L’Inde s’est dite préoccupée par la situation au Venezuela suite à l’arrestation de l’ancien président Nicolas Maduro par les forces américaines, appelant toutes les parties à privilégier le bien-être de la population vénézuélienne. L’arrestation de Maduro, intervenant après des mois de menaces de Donald Trump, a plongé le pays dans une crise politique et sécuritaire.
Le ministre indien des Affaires étrangères, S. Jaishankar, a exprimé ces inquiétudes lors d’un événement au Luxembourg. « Nous sommes préoccupés par l’évolution de la situation, mais nous invitons vivement toutes les parties concernées à s’asseoir et à adopter une position qui soit dans l’intérêt du bien-être et de la sécurité du peuple vénézuélien », a-t-il déclaré. Il a souligné que la priorité de l’Inde est de voir le Venezuela et sa population sortir de cette crise.
Nicolas Maduro et son épouse, Cilia Flores, ont été appréhendés le 3 janvier dernier à Caracas par une unité d’élite américaine, la Force Delta, et transférés aux États-Unis. Ils ont comparu hier devant un tribunal de Manhattan, où Maduro a plaidé non coupable des accusations fédérales de trafic de drogue. S’affirmant toujours « président de mon pays », il a déclaré en espagnol qu’il était « innocent, non coupable et un homme honnête ». Une prochaine audience est prévue le 17 mars.
L’arrestation de Maduro fait suite à des accusations répétées de Donald Trump, qui l’accusait de diriger des cartels de drogue et de pratiquer le narcoterrorisme.

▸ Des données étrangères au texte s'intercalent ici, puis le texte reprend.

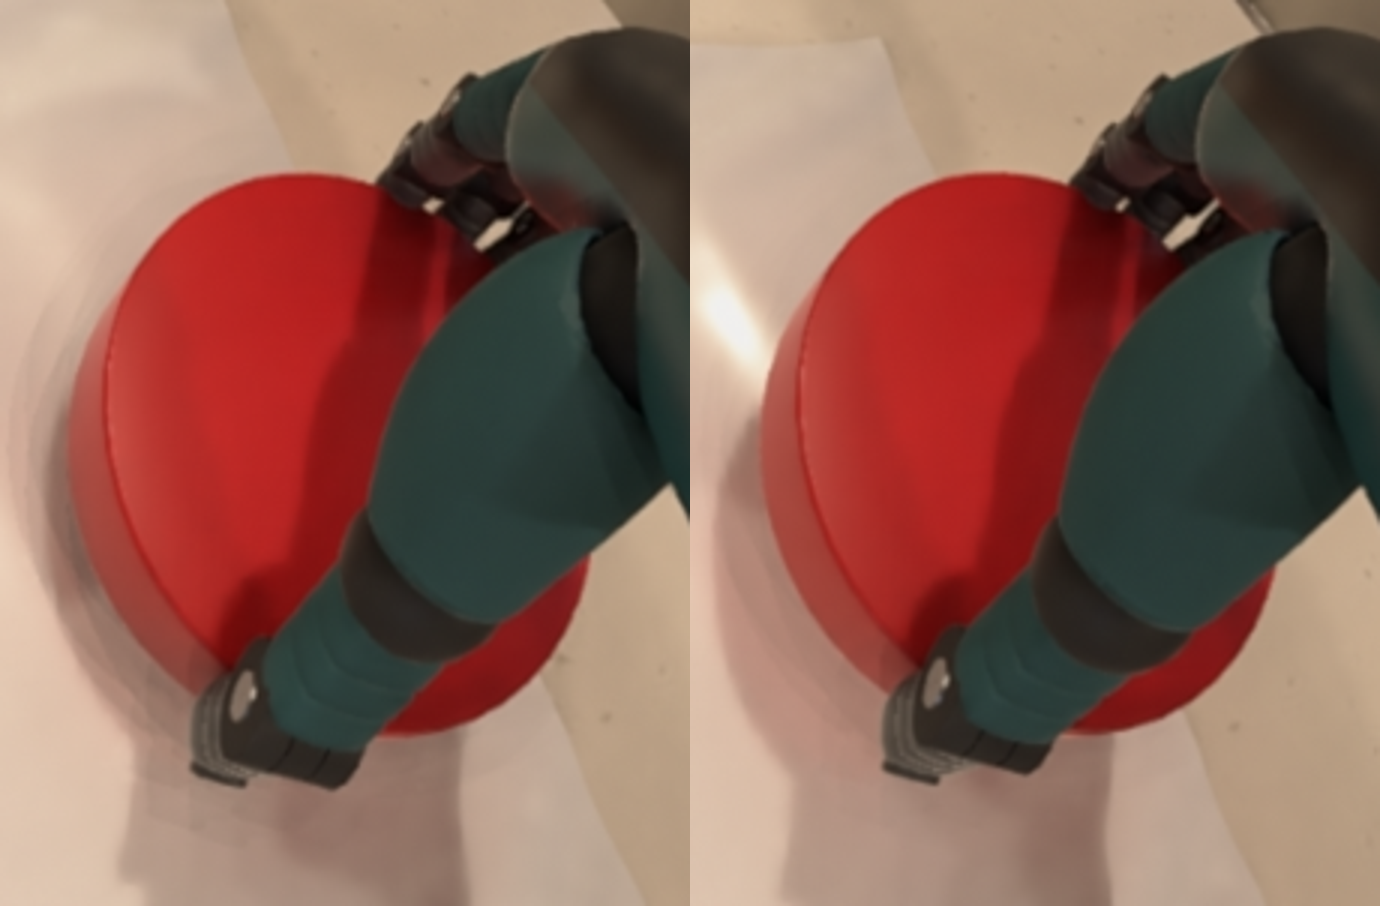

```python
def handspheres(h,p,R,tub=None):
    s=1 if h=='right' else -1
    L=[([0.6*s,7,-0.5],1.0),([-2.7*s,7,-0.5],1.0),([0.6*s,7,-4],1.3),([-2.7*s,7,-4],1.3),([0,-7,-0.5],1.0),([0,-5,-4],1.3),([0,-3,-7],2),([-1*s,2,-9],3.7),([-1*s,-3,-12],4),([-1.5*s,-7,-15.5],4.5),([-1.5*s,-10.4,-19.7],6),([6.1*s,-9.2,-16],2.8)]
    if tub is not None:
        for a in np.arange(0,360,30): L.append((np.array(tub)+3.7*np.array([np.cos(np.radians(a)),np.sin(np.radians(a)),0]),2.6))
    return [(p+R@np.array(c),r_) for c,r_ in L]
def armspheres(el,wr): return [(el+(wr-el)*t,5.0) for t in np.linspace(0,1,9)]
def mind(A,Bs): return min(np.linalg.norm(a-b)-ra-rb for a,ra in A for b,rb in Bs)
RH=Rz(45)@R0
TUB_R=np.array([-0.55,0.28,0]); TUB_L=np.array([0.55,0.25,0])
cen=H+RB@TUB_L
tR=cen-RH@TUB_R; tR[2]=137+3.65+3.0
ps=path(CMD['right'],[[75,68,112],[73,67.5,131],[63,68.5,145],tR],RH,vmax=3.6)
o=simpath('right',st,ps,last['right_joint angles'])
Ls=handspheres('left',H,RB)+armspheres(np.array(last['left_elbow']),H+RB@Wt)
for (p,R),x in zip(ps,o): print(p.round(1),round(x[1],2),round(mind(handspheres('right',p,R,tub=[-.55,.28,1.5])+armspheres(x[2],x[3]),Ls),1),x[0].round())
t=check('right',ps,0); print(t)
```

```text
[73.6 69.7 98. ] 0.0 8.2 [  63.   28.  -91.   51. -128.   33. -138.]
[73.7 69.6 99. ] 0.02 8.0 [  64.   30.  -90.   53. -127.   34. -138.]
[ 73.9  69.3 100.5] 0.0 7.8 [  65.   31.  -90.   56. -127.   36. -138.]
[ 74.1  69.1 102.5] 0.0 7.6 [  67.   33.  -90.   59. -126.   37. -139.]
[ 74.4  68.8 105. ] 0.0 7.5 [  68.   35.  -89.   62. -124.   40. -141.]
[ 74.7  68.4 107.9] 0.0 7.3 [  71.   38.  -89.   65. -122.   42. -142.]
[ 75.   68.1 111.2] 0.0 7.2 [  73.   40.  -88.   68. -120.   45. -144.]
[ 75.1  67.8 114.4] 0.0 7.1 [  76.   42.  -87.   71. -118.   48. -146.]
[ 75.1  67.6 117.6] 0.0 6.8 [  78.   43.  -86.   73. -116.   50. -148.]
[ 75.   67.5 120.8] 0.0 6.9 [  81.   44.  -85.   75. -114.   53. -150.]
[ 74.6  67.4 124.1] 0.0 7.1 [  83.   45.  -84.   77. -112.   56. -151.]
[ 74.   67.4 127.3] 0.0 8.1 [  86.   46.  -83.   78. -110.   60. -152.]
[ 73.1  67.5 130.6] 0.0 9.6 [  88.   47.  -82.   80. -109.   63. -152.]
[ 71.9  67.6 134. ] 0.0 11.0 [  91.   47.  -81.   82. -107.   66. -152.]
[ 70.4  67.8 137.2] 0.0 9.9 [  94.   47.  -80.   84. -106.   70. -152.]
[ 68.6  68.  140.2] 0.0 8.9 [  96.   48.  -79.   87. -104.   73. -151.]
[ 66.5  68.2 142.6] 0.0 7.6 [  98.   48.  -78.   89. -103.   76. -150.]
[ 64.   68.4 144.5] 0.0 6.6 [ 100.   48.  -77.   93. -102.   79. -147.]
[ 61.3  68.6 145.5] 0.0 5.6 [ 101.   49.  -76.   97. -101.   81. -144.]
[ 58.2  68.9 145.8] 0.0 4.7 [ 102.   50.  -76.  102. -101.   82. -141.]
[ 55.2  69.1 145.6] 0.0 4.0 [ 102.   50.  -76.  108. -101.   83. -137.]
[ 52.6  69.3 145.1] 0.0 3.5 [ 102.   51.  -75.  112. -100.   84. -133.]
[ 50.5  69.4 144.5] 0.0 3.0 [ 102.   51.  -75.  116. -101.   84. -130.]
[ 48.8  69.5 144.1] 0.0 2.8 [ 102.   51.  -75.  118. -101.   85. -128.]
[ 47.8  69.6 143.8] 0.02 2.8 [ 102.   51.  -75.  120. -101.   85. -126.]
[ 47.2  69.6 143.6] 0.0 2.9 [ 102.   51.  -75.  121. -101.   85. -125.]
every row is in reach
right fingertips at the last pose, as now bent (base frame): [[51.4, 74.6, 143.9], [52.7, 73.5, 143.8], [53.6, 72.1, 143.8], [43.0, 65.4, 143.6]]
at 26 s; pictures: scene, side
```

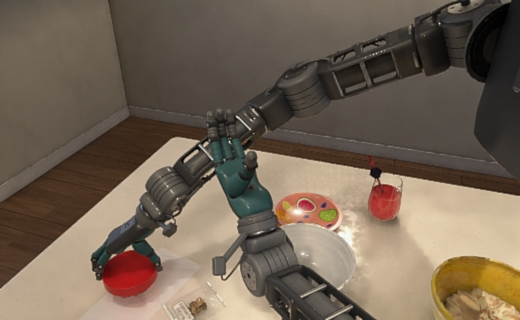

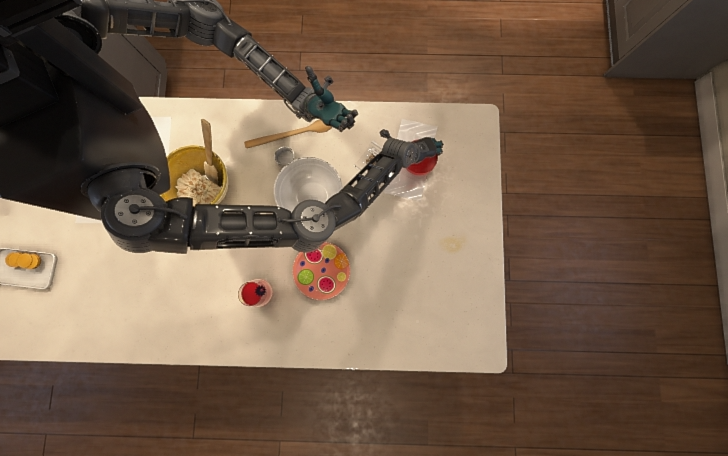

Trump avait exercé une pression croissante sur Maduro pour qu’il quitte le pouvoir. Selon des informations rapportées, les États-Unis pourraient recevoir 50 millions de barils de pétrole vénézuélien au prix du marché.
À ce stade, la vice-présidente du Venezuela, Delcy Rodriguez, a assumé la présidence par intérim pour assurer la continuité du pouvoir au sein du pays.